Driving Backwards

It’s a truism that great advertising always starts with a great brief, but in practice I often wonder how true this really is. Great advertising actually almost always starts when the creative team understand the product and critically its audience, preferably by talking to them directly (or by being one of them). How often does this happen at the beginning of a job, as part of the brief? And how often do creatives get given a brief written from a business brief and some data instead? This is at least two removes from the conversation that should happen, and it kicks off a process that works more or less backwards.

If you ask a creative what their main problem is when it comes to producing great work, most of them will say bad briefing. It’s always the problem, right? However, if you’re a creative, the solution is not to get the planning and account teams to come up with better work. This just perpetuates the problem. In fact, however good the planning team is, you won’t get a great creative brief if you just wait for them to write one. You have to go out and get it. I was reading, recently, about the creation of Volvo’s Splits ad, because it looks like a great example of how to use a product benefit in an ad. And it is. But if you read Forsman’s account of how this ad and the accompanying campaign was written you will find that the creative team spent a lot of time talking directly to their audience, which in this instance was truck drivers. The Splits ad is about the stability of the Volvo truck’s steering,  and it’s a nice demonstration of precision driving.
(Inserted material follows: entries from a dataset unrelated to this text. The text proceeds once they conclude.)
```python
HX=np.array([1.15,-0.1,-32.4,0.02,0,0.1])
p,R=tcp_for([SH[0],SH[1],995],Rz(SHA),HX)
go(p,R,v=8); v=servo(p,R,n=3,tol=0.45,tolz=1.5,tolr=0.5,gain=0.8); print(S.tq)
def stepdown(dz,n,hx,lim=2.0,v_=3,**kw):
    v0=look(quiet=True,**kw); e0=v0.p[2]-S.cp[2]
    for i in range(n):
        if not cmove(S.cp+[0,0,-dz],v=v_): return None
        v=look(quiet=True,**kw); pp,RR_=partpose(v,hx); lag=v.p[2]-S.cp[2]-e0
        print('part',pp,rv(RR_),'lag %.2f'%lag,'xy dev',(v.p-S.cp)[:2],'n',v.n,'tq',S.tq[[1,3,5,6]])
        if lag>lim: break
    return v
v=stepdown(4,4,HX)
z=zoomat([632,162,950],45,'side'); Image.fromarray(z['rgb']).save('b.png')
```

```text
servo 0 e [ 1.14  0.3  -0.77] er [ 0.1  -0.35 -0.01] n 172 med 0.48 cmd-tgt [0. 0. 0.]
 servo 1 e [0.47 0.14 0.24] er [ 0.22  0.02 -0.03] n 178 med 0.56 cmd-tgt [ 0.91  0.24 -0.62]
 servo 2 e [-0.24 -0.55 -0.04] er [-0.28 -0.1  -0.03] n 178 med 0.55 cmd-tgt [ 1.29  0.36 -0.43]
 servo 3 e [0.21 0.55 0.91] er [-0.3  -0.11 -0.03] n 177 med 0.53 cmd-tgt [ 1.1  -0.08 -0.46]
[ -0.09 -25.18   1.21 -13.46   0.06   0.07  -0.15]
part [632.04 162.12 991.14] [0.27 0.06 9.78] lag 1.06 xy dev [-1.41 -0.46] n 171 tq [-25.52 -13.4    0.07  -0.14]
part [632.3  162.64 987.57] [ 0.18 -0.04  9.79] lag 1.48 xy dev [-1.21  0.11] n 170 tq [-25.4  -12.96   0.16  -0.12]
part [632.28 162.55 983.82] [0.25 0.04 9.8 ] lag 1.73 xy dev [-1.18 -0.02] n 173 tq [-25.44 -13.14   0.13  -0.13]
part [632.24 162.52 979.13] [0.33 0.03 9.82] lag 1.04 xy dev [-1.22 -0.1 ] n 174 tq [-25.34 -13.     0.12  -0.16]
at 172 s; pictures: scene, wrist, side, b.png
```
So far so simple. What makes it work, though, is not just the way the ad is put together and filmed (and the large budget) but the fact that the message about driving really resonated with Volvo truck drivers. Because it was about driving backwards. This is the key thing in the film. It seems odd to make an ad about driving backwards if you’re not a truck driver, but apparently it is the hardest thing to do, and the time when Volvo’s system is most useful. That could only have come from someone who actually knew about driving a truck.

Driving backwards is, perhaps coincidentally, exactly what I am talking about. The standard process for producing an ad, from a creative point of view, goes something like this. The planners read the clients brief and look at data about the client’s business. If it hasn’t already been decided they talk to the media companies and work out where the message will have to go. Then they write a brief and sell it to the marketing team. Then they give it to the creatives. The creatives talk to the planners to work out what they can get away with and how much latitude there is in the media plan, then they try to come up with a decent idea the planners think the account team will think the marketing team might like.  Everyone checks this against the data, maybe by doing some research, and then they put it out there to see if it sells the product. 

Occasionally a decent idea will be squeezed out of this process, but it doesn’t happen very often. It’s a bit dysfunctional isn’t it? But my account is not entirely a parody. It’s uncomfortably close to what actually does happen in a lot of creative agencies a lot of the time, and it’s more or less the opposite of what should happen. This is because first thing creatives should do on any job is understand the product they are selling, mainly through talking directly with the client’s audience and the client. That is where the conversation needs to happen, between audience and client. That’s how you find out the importance of driving backwards. Then you can have an idea you feel the audience will like. It’s good practise to test this out on the audience to make sure you’ve got it right, but if you do, do it fact to face, not via some horrible online poll. Then you can post rationalise the idea by writing a brief to show the client marketing team. This will be a pretty easy brief to write because as creatives you will have all the knowledge required. You can sell it to the marketing team by explaining the brief and then the idea, and then you put the idea where your audience are most likely to see it. And this is really the most important point of all. You shouldn’t decide on the media until right at the end, when everyone has got the idea.

Why does this almost never happen? Well, to be honest, it happens more than you’d think. I was reading about the creation of the old Guinness White Horses ad recently. The creative team were told on no account to make an ad about waiting. On this occasion, both the agency and the client valued understanding of the audience above process. It may have helped that the creatives were part of the audience. 

This may seem like a one off, but it shouldn’t be. If you’re a creative, it is always essential to  remember where the important conversation happens and do your best to understand it. I always say that the creative’s job is to think like customers. Just remember that this is difficult, and very little understood, and that as creatives you may be the only team in the whole process who think that it matters. And that, if you want to do better work, it’s up to you to do it.